Commentary on Political Economy

Tuesday, 7 July 2020


Merkel comes under fire at home for China stance 
Chancellor criticised for her failure to take a tougher line on Beijing’s Hong Kong clampdown 

Angela Merkel is facing criticism in Germany for failing to take a tough line on China over the new national security law it has imposed on Hong Kong, with politicians from both opposition and government parties accusing the chancellor of being too soft on Beijing. “What the German government said about Hong Kong was the absolute minimum, and it just wasn’t enough,” said Norbert Röttgen, head of the Bundestag’s foreign affairs committee and a leading figure in Ms Merkel’s Christian Democratic Union. EU countries this month expressed “grave concerns” at China’s imposition of the national security law, saying it “risks seriously undermining the high degree of autonomy of Hong Kong” and “having a detrimental effect on the independence of the judiciary and the rule of law”.  Speaking at a press conference last week, Ms Merkel echoed that message while emphasising the need to “seek dialogue” with China, on the basis of “mutual respect” and a “relationship of trust”.  She also said it was in Europe’s interest to continue to work together with Beijing on fighting climate change and developing relations with Africa, “where both we and China are very actively engaged”. However, China hawks from across the German political spectrum said that instead of stressing the need for co-operation, she should have condemned Beijing outright over the law.  Angela Merkel hosts President Xi Jinping of China at the Brandenburg Gate in Berlin in 2017 © Guido Bergmann/EPA They compared her comments to the tough reaction of the UK, which vowed to open a path to citizenship for almost 3m residents of Hong Kong, and of the US, which said it would bar companies from exporting weapons and sensitive technology to the territory and revoke the special trade status it has enjoyed since Britain returned it to China in 1997. 

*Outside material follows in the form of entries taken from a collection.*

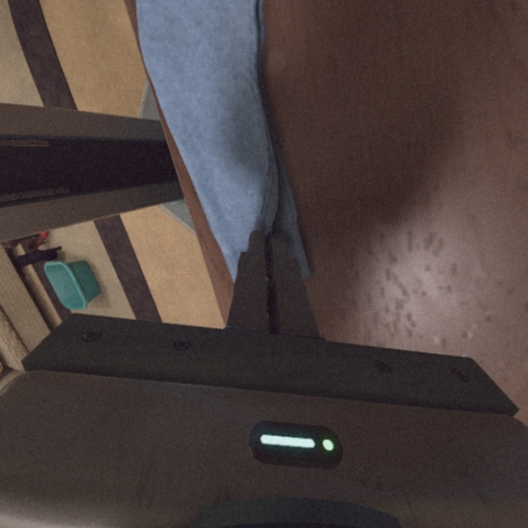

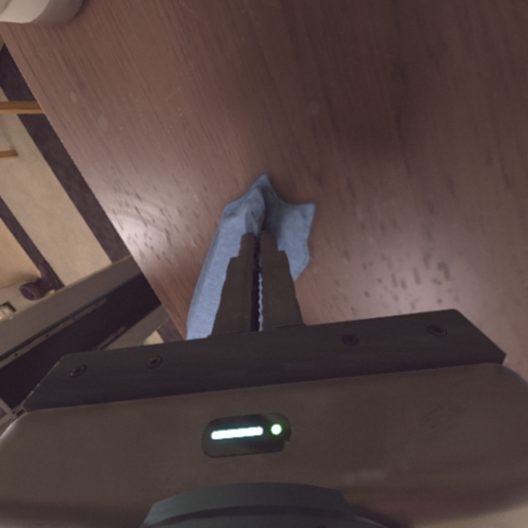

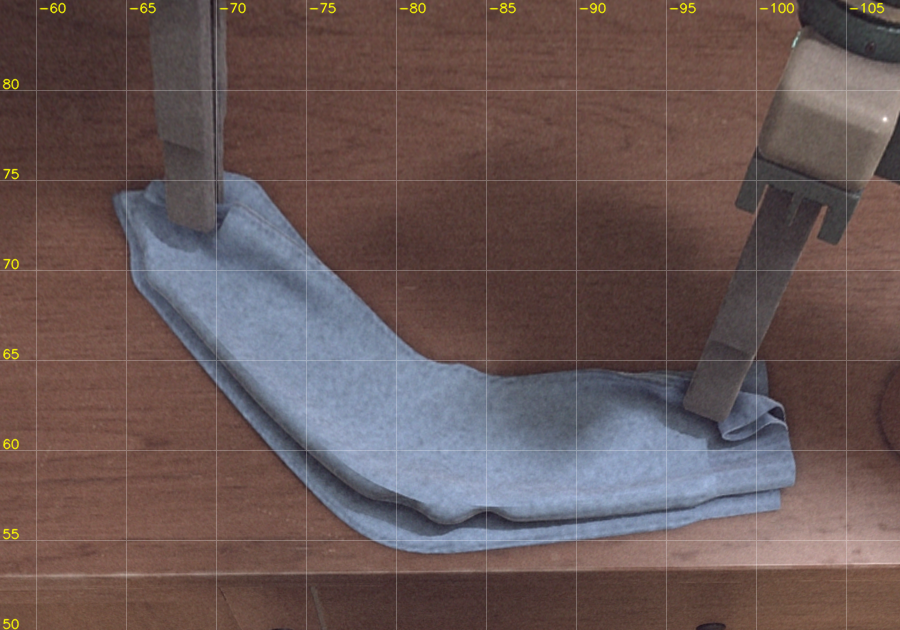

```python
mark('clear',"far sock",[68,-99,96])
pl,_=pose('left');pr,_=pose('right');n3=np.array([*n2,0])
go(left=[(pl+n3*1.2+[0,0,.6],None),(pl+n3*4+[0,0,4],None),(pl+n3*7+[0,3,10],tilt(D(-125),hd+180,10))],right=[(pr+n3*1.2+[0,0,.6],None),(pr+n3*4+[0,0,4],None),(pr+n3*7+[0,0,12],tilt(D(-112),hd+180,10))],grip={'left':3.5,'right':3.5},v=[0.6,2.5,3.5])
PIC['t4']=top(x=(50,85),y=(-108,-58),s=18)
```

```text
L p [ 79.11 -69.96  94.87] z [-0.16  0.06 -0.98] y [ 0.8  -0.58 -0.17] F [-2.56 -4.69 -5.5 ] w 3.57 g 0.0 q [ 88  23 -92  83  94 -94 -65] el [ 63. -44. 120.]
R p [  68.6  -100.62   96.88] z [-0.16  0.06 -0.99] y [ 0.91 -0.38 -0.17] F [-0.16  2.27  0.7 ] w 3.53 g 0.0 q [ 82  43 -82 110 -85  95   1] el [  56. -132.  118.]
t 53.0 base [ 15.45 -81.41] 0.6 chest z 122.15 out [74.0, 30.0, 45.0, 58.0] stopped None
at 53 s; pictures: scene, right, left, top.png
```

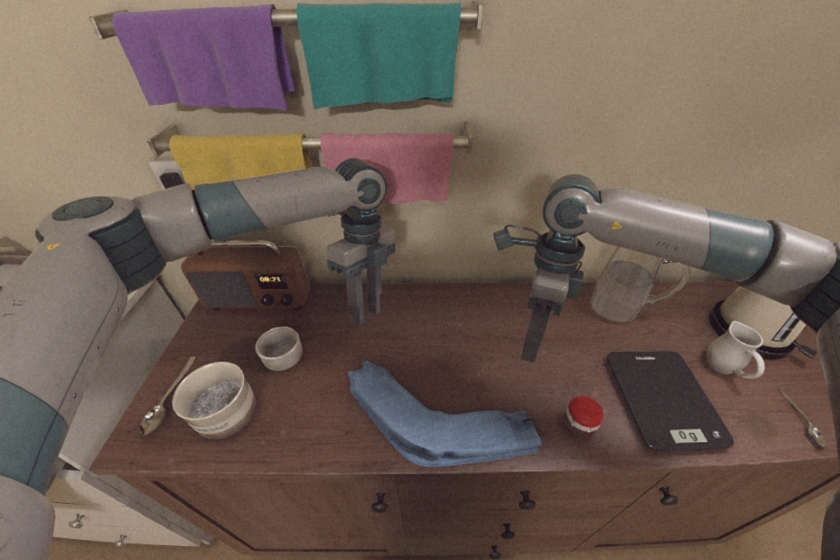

Canada, too, has reacted forcefully, suspending its extradition treaty with Hong Kong and saying it would treat sensitive goods being exported to the territory as if they were being sent to mainland China.  “Merkel’s China policy is behind the times,” said Nils Schmid, foreign policy spokesman for the Social Democrats, the junior partner in Germany’s grand coalition government. “She still sticks to this idea of convergence, that as we deepen our economic ties with China, it will become more liberal and western-oriented,” he said. “But that’s just out of date.” Throughout much of her 15 years in office, Ms Merkel has laid great store in Germany’s “strategic partnership” with China, frequently praising the countries’ ever more complex economic relationship. China is easily Germany’s biggest trading partner: trade volume between the two reached €200bn in 2018. In an interview with the Financial Times in January, Ms Merkel, who has visited China 12 times as chancellor, defended Germany’s close ties to Beijing, saying she would “advise against regarding China as a threat simply because it is economically successful”. But some campaigners and opposition MPs accuse Ms Merkel of failing to speak out forcefully enough about human rights abuses in China — its mass internment of Muslim Uighurs in Xinjiang, for example — for fear of harming the economic relationship with Beijing. “For all the benefits that Merkel’s China policy delivered in the past, these days it is behind the curve,” said Reinhard Bütikofer, a Green MEP.  “She doesn’t understand that dialogue with a systemic rival that combines an increasingly totalitarian regime with a claim to hegemony is inevitably going to be a lot different to the dialogue we pursued with China ten years ago,” he added. Mr Röttgen, an old rival of Ms Merkel who is running as a candidate for the leadership of the CDU, said Germany should follow the UK in offering asylum to residents of Hong Kong and also push for the creation of a UN special envoy to Hong Kong. 

“This is a test of Germany’s credibility in forging a European strategy towards China,” he said. “It’s a test of how we counter China’s increasingly assertive stance in the world. We need to signal that China’s Hong Kong policy will hurt its international image.” That point was echoed by another leading CDU politician, David McAllister, head of the European parliament’s committee on foreign affairs. “The EU should use its economic influence to react to China’s massive human rights abuses with economic measures,” he told Die Welt. “There should be a co-ordinated reaction with other international partners to exert pressure on Beijing.” Meanwhile Manfred Weber, a close ally of Ms Merkel’s and leader of the centre-right European People’s party in the European parliament, compared Hong Kong late last month to Berlin’s status during the cold war-era confrontation between the west and Soviet Russia. “John F Kennedy said ‘I am a Berliner’. I say today: I stand alongside the citizens of Hong Kong”.